Last time I looked, I was a girl. When I was a kid in the big brick house I still think of as home, I had Barbies, books, a Fighting Lady battleship toy, and every cool Tonka truck that came down the pike. I remember some sideways glances from aunties when I'd open my earth mover under the Christmas tree, but I dug holes and climbed trees and rode bikes with the boys as much as my mother would allow.
So I guess you can say I was grateful for Ms Thomas' opening of that window; although by then no longer applicable to me as a child, I felt I had been a trend-setter in striking a blow for gender equality.

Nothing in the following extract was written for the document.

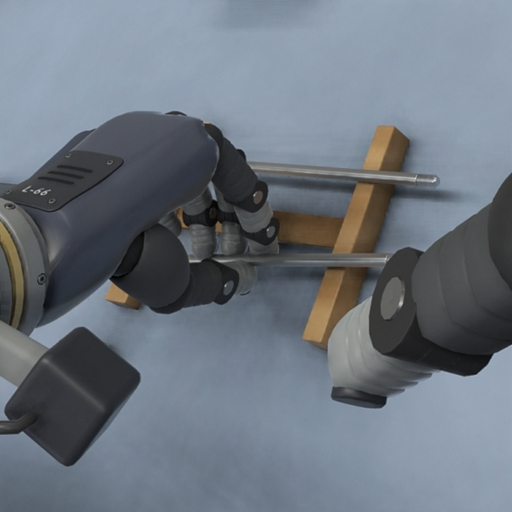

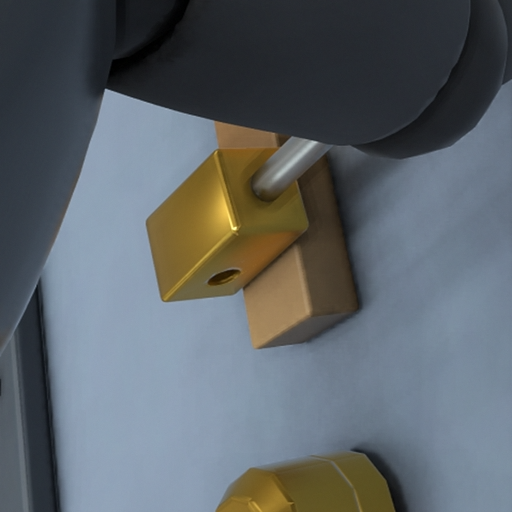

I have seen gender rights come a long way in the workplace and in what is considered acceptable for our children to use as toys, but I have to admit I draw the line at public schools being required to provide transgender toileting facilities. USA Today reports,
"The guidance doesn't have the force of law, but tells schools how the Department of Education intends to enforce Title IX in the future. And because Title IX is directly tied to federal education funding, the guidance carries an implied threat: Follow the federal guidelines or risk losing those funds."
Last time I looked, I was a girl. When I was a kid in the big brick house I still think of as home, I had Barbies, books, a Fighting Lady battleship toy, and every cool Tonka truck that came down the pike. I remember some sideways glances from aunties when I'd open my earth mover under the Christmas tree, but I dug holes and climbed trees and rode bikes with the boys as much as my mother would allow.
So I guess you can say I was grateful for Ms Thomas' opening of that window; although by then no longer applicable to me as a child, I felt I had been a trend-setter in striking a blow for gender equality.
I have seen gender rights come a long way in the workplace and in what is considered acceptable for our children to use as toys, but I have to admit I draw the line at public schools being required to provide transgender toileting facilities. USA Today reports,
"The guidance doesn't have the force of law, but tells schools how the Department of Education intends to enforce Title IX in the future. And because Title IX is directly tied to federal education funding, the guidance carries an implied threat: Follow the federal guidelines or risk losing those funds."
So there's the rub: comply or lose the money. For those people in this country, me among them, who value my rights to make my own decisions, this smacks of coercion.
I'm not even going to attempt to explain my feelings on transgenderism, that's for another discussion at another time. let's just look at the implications here for my personal freedoms.
We are endowed by our Creator with these inalienable rights, among them life, liberty, and the pursuit of happiness, wrote Thomas Jefferson in 1776. As long as I don't bother you, you have no right to bother me.
The Ten Commandments are, like it or not, the foundation of many of the laws of man: Thou shalt not kill, thou shalt not take any gods before me, honour thy father and thy mother, thou shalt remember the Sabbath day and keep it holy. And to me, here's the kicker in the quagmire our government has created for itself:
Thou shalt not steal.
Yet the rights and freedoms of American citizenry are being gobbled up by Big Brother daily. Please show me, and perhaps the reader finds this a stretch, where God says with whom I may and not relieve my bodily functions based on their gender? And don't forget the ransom note to the public schools: or we can mess with your funding you need to keep your head above water.
I don't recall that tactic being used in the implementation of Brown v. Board of Education regarding racial integration. I need to study up on it, for sure, but I'd bet you the farm the Eisenhower Administration did not decree that if you don't racially balance the population of your student body you won't get federal education funds.
So let's take a fanciful turn of phrase and say that it's like the gangsters holding the control over the people who just want to do what they're intended to do, to get along and provide a service. But no, there are those kickbacks of whatever shape and form that railroad any potentially unwilling participant.
I despair for our nation. I weep for our freedoms lost, never to be regained; the changes demanded by Big Brother are smoothly packaged and easy to swallow if one doesn't think critically. Baa-baa, black sheep, have you any wool? Yes, sir, yes, sir, and Uncle Sam will give me whatever I want if I stand in line like the sheep to the slaughterhouse. I get pablum and he steals what generations of brave Americans have fought to protect: our rights and freedoms.